Author: Yang Kongshun//Xu Hong//Guo Zhongliang//Zhao Bangzu//Li Zhaohuei
Guiyang College of Traditional Chinese Medicine, Guizhou Province, China 
Conference/Journal: 1st World Conf Acad Exch Med Qigong
Date published: 1988
Other: Pages: 45 , Word Count: 514
Qigong exercise has been regarded for a long time as one of the effective methods in preventing, treating diseases and prolonging life. The emitted qi is thought a special energy flow from a well-trained qigong master. Recently the emitted qi has been used to treat patients with satisfactory results. Particularly, it has better analgesic effect on pains. Previous investigations were only performed on the human body. But the analgesic mechanism and whether psychological factors are involved are still unknown.

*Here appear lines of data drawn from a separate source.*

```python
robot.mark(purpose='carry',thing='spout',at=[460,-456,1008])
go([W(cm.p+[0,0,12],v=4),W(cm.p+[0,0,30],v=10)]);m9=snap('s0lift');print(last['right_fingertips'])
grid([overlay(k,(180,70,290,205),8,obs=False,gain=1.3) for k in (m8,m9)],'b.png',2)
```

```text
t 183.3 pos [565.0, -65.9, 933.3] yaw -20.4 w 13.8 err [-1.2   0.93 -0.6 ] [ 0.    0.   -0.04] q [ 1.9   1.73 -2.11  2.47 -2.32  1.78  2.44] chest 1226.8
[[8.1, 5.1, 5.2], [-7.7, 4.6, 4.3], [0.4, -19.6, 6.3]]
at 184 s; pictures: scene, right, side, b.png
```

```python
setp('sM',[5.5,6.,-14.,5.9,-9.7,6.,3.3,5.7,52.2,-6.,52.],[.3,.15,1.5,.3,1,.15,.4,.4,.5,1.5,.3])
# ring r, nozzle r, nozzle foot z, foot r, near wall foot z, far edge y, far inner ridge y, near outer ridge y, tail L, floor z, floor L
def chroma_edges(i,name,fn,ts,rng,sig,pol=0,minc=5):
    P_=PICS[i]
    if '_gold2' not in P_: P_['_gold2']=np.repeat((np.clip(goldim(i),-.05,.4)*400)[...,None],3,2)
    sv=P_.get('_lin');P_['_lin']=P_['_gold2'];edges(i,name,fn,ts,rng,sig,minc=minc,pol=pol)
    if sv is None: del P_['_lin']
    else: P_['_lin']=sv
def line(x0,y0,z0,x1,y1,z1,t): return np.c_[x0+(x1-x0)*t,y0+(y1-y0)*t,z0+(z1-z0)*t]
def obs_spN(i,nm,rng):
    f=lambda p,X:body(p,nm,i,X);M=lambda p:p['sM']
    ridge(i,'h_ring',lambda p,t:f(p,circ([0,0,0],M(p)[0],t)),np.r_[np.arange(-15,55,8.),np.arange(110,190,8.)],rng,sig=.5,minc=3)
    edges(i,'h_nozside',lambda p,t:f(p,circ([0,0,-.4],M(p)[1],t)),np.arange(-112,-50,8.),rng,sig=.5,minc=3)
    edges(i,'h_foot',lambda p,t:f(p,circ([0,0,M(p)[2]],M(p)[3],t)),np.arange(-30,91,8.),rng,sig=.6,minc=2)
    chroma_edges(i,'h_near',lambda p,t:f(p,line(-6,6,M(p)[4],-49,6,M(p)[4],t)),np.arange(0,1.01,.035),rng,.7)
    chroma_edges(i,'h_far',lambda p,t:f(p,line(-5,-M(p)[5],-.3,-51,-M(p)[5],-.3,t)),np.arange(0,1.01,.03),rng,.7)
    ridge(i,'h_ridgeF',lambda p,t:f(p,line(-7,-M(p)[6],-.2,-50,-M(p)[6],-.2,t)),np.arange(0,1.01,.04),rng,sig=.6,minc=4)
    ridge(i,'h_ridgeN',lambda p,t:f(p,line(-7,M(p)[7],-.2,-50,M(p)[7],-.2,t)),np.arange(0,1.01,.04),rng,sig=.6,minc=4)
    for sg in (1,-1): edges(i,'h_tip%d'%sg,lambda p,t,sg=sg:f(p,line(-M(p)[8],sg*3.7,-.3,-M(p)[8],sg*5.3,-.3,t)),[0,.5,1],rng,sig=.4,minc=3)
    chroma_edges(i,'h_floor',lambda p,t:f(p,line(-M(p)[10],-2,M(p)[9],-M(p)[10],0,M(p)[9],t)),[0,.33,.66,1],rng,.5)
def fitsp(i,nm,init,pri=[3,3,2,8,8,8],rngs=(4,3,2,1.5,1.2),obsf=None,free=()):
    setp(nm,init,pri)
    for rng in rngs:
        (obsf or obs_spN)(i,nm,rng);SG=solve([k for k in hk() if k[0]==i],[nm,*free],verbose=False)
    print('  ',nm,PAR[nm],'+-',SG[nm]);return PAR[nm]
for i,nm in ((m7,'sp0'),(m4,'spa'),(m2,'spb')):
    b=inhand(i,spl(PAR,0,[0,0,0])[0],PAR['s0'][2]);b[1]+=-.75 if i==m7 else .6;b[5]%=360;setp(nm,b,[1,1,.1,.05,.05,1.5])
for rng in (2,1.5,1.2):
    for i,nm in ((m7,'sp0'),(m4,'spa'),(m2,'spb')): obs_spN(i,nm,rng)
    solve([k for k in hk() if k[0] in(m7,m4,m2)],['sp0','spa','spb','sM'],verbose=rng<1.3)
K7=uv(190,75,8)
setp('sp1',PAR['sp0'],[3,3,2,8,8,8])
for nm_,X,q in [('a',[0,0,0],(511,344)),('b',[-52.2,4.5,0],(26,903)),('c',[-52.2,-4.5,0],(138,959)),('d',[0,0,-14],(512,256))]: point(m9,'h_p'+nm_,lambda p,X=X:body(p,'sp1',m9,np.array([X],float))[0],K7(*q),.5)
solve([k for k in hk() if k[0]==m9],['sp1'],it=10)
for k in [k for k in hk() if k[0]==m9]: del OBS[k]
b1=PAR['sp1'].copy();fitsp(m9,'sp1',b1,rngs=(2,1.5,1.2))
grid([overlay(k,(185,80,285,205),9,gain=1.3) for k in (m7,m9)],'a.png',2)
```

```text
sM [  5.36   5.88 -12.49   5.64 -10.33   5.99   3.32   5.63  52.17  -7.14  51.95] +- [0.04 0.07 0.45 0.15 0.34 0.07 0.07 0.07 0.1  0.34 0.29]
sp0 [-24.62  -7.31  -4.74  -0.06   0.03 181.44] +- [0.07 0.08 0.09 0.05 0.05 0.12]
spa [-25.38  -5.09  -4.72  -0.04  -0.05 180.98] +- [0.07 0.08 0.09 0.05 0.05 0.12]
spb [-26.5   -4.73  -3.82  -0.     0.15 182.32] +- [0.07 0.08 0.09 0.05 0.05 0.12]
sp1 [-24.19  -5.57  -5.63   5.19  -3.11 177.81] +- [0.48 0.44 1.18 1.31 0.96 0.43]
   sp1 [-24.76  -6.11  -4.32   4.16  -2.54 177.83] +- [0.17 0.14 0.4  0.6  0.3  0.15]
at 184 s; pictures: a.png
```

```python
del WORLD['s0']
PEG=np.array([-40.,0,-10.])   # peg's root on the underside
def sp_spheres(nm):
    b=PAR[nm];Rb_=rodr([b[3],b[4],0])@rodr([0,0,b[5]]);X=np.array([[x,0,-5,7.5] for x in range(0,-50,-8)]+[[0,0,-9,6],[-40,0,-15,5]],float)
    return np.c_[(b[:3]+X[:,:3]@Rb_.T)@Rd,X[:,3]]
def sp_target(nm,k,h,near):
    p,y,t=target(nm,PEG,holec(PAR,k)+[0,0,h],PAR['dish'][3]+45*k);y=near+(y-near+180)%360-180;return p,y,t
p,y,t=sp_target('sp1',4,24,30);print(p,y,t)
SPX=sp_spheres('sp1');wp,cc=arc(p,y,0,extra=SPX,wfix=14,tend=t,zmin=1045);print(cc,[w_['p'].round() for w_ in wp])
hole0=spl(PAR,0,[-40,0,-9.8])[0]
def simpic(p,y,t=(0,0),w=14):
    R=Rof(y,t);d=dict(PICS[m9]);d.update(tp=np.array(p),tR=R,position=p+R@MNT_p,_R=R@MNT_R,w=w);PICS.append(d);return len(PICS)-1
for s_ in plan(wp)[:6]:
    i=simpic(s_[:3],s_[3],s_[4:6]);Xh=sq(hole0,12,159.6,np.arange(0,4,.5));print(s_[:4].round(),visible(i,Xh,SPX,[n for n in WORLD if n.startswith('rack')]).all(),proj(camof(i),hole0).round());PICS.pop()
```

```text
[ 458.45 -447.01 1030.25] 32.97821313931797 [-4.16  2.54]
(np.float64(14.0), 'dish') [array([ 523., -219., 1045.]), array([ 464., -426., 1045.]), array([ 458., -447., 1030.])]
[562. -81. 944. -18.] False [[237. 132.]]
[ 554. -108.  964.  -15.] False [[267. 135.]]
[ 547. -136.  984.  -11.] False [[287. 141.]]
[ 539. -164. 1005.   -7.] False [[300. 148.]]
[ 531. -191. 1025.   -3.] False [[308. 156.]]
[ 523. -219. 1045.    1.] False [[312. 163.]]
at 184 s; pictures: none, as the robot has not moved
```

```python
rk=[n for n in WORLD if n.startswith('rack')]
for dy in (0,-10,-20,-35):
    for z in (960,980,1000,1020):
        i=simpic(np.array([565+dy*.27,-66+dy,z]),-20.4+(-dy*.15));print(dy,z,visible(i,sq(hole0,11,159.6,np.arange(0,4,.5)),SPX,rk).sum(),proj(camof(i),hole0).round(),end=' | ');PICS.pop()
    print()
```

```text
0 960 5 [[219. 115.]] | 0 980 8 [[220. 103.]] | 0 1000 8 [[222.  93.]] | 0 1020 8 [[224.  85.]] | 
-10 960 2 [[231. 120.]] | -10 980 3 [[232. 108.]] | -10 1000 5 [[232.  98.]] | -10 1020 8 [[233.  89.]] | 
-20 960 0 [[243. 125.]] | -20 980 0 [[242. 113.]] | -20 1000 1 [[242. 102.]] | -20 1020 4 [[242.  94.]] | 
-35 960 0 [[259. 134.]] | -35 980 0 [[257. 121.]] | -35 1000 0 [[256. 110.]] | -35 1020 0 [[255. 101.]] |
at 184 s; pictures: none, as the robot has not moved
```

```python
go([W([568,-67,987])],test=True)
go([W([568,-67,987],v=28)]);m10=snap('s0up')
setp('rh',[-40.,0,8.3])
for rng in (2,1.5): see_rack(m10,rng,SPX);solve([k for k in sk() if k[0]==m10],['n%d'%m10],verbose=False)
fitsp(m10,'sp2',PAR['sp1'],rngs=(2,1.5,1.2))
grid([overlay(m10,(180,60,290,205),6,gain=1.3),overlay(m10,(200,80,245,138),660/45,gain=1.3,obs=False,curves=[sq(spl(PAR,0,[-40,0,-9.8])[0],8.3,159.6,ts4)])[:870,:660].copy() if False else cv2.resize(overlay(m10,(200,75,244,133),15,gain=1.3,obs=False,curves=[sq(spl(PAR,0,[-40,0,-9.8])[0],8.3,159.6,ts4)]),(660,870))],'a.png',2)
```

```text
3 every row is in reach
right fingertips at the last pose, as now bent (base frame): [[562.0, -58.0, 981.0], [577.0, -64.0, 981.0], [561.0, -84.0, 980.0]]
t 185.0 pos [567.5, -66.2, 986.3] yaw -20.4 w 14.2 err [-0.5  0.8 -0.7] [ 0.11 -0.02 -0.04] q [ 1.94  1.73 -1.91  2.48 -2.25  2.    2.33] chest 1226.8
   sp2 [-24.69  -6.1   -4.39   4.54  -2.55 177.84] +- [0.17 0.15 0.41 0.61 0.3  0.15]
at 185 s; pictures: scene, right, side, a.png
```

The present study was undertaken to determine the analgesic effect of the emitted qi on white rats and investigate its analgesic mechanism.
In the experiment K+ was penetrated into the tails, causing nocuous stimulation, the stronger the electric current the more K+ penetrated. The maximal current intensity (MA) was decided at the moment the rat cried owing to pain and it was taken as an indication of the pain threshold. The pain threshold was determined by the average value of three tests in series with an interval of 30 seconds. Then the qigong master emitted his qi for 15 minutes to the head and tail of.the rat from point Laogong (P 8) and the tip of the index and middle fingers. His hand was at a distance of 10-30 cm from the rat. As soon as he stopped emitting his qi, the pain threshold was measured, then the measurement was repeated every 10 minutes.
The subjects of this study were divided into four groups: (I) Control group (not any emitted qi received); (2) Experimental Group I and Group II (receiving the emitted qi from two independent qigong masters; (3) Simulated group (an untrained layman doing simulated test); ( 4) Naloxone injected group.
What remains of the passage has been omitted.